Только в ресторане, раскинувшем свои белые столики под ночным небом, среди кустов цветущей глицинии и темных кипарисов, еще мелькают возбужденные лица, слышатся взволнованные голоса, вопросы и ответы. За всеми столиками рассказывали подробности дамы, и невидевшие темными от любопытства глазами смотрели в рот очевидцам, которые, казалось, с удовольствием переживали еще ужас случившегося. Всем было жаль молодую прекрасную женщину, павшую от руки безумного ревнивца, все вспоминали, как она была красива, молода и изящна. Никто не произносил имени убийцы, все прямо говорили «он», и в этом одновременно чувствовалось и презрение и удивление, как будто это уже не был обыкновенный человек, а что-то особенное, никому не понятное.
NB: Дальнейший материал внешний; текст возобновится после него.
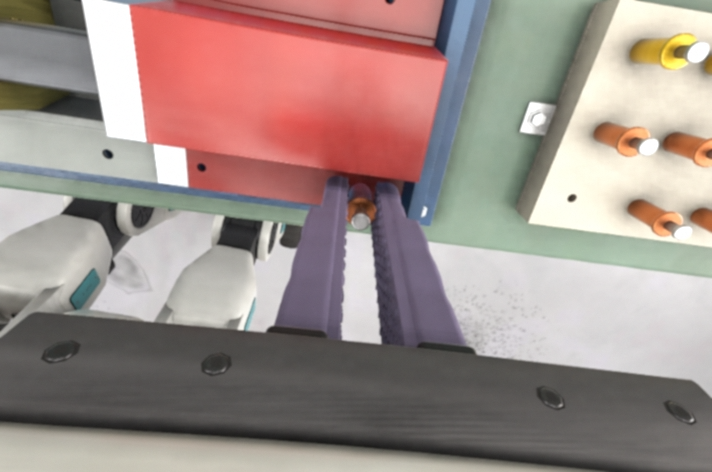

Мне случилось одному из первых прибежать на место убийства, и я даже помогал перенести убитую на извозчика. Поэтому у меня до сих пор еще дрожали руки и ноги, а перед глазами стояло мертвое и страшное и жалкое лицо, кровь, бессильно упавшие тонкие руки. Я положил рядом с нею на сиденье извозчика ее большую легкую шляпу с примятыми, переломанными цветами, и мне все казалось, что между ней, красивой, изящной живой женщиной, и сломанной красной розой, бумажной мертвой розой, есть что-то общее.
В ресторане я подсел к знакомому, очень известному и уже немолодому беллетристу, и спросил себе воды.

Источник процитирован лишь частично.